Jonah Tolchin drives the Americana genre forward with a reverent eye in the rear view mirror and a right foot heavy on the gas.
The cover of Jonah Tolchin's new record, Thousand Mile Night bears some resemblance to the kind of cartoon illustrations that were a regular feature of Michael Hurley's releases in the 1970s as well as illustrations found on later-era Holy Modal Rounders (who joined Hurley on a number of recordings). This may or may not be coincidental, but I'll vote for the latter, because Tolchin's reverence for this material is, like those artists, sincere, yet that doesn't stop him from displaying a sense of playfulness and out and out joy throughout the record. If there is such a thing as reverent irreverence (and there is because of Hurley and the Rounders) then Tolchin has tapped into it here.
There is a grotesque, otherworldliness to this odd and lovely album. Tolchin's sonic road trip barrels through a recognizable America, but challenges anyone to locate any of its points on an actual map. This is a meta-America, a symbol of itself still trying on signifiers to see what fits best. And that's cool. Tolchin is weaving new from old, showing us familiar pictures that overfill their frames and spill out into strange new visions of promise and dread. And, most importantly, the music, from start to finish, is both surprising and inviting.

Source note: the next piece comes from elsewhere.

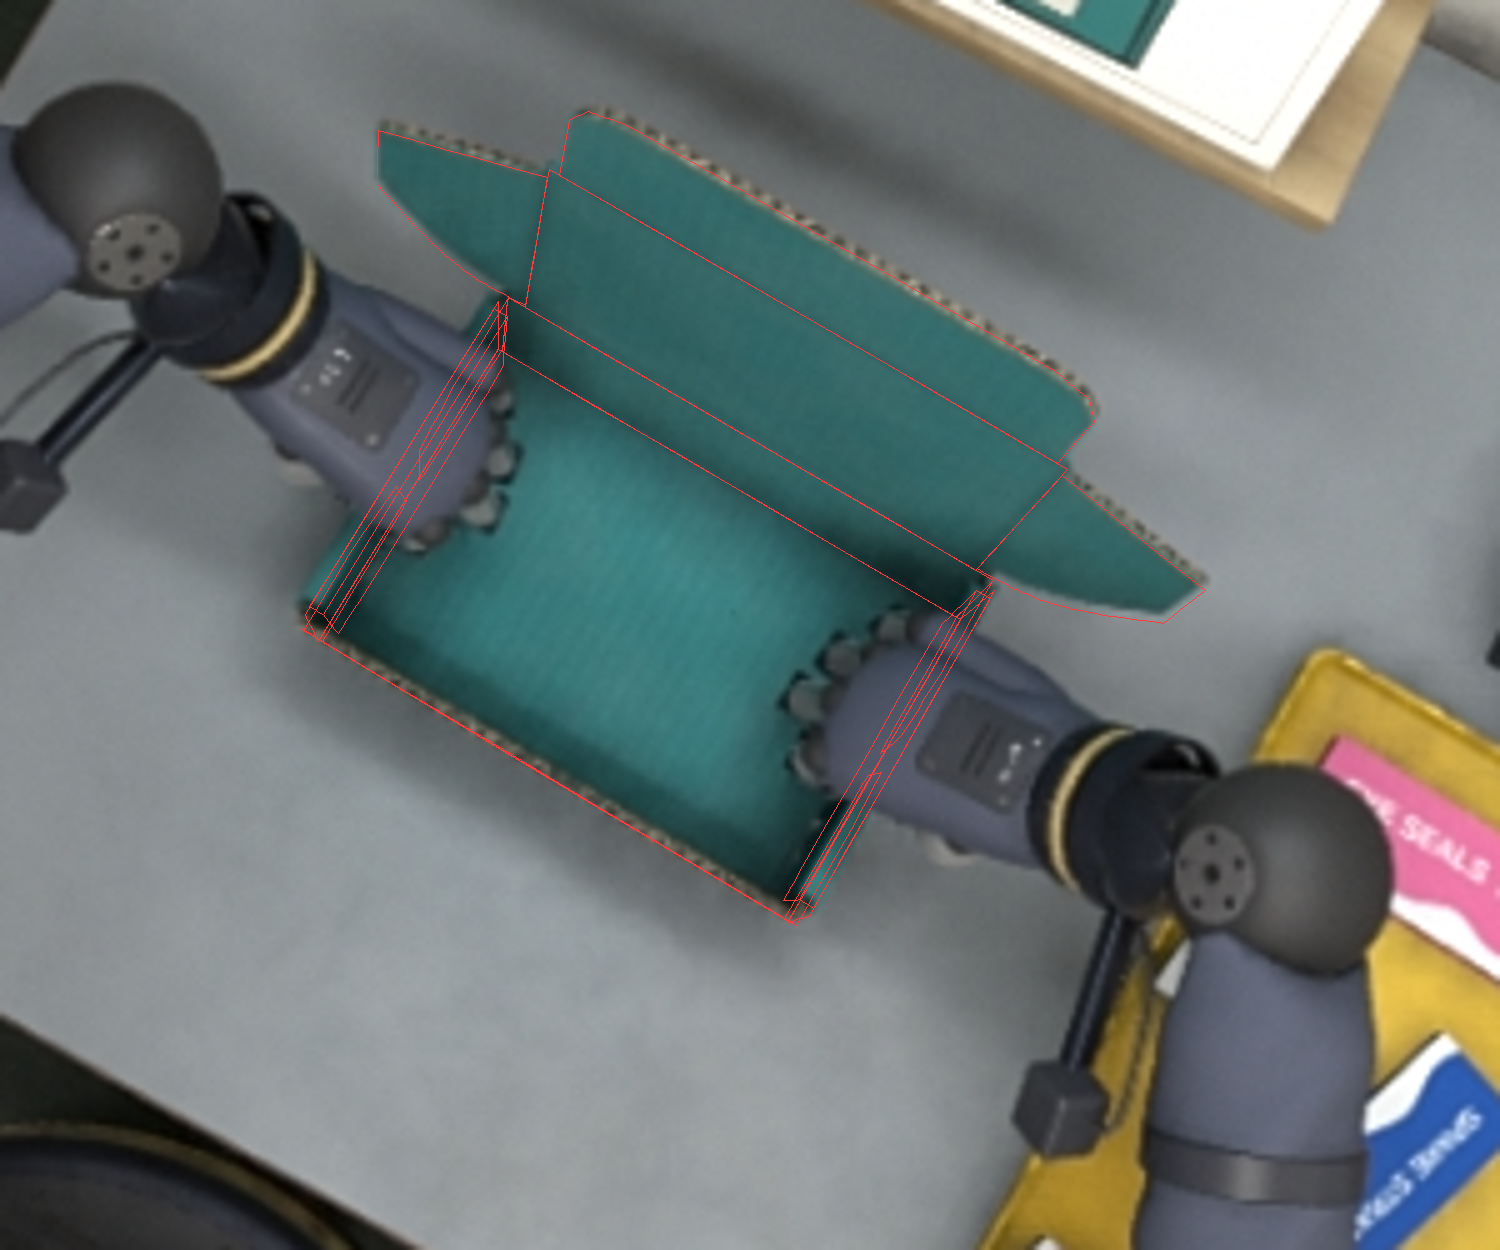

The album opens with a song that could have been written for the violent and troubling summer just passing. "So I call you my friend", he sings, "in these tattered clothes / with this troubled mind / to see the beauty in the ugliest of days". Written before the horrible events in Orlando, Florida, Nice, France, and elsewhere, Tolchin's sincere plea in "Beauty in the Ugliest of Days" is a necessary panacea to the weight of so many media reports that erode our trust in each other and the greater good. I've found much solace in this powerful song.

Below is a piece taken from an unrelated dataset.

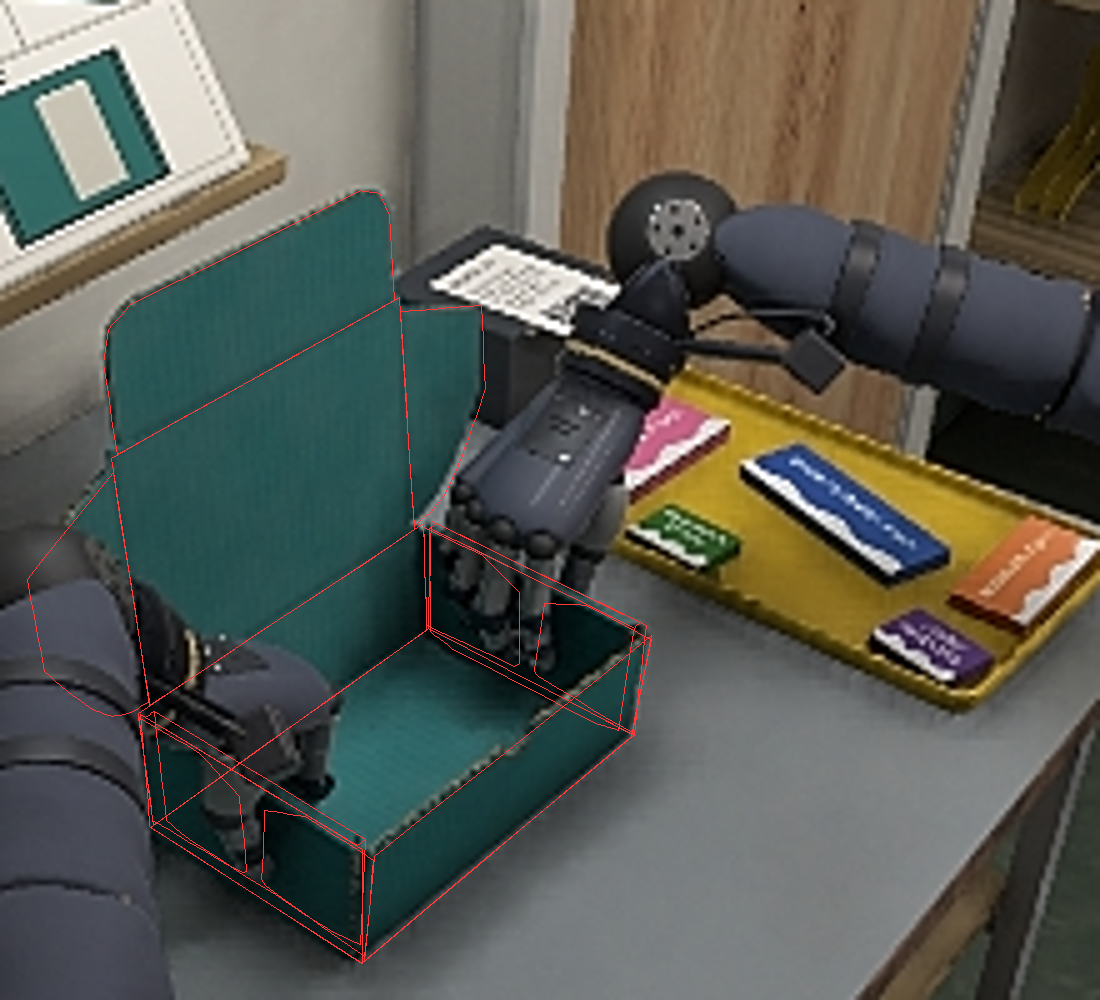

Similary, "Unless You got Faith" calls to mind Lou Reed's "Busload of Faith" from his successful New York album, but Tolchin's take on this gospel-inflected expression is infectiously upbeat and optimistic, a counterpoint to Reed's dour, defeatist perspective. Where Reed's song serves to condemn the world he describes, Tolchin's point, with his chorus of "you can't love in this world / unless you got faith", is to give listeners the strength of will to carry on.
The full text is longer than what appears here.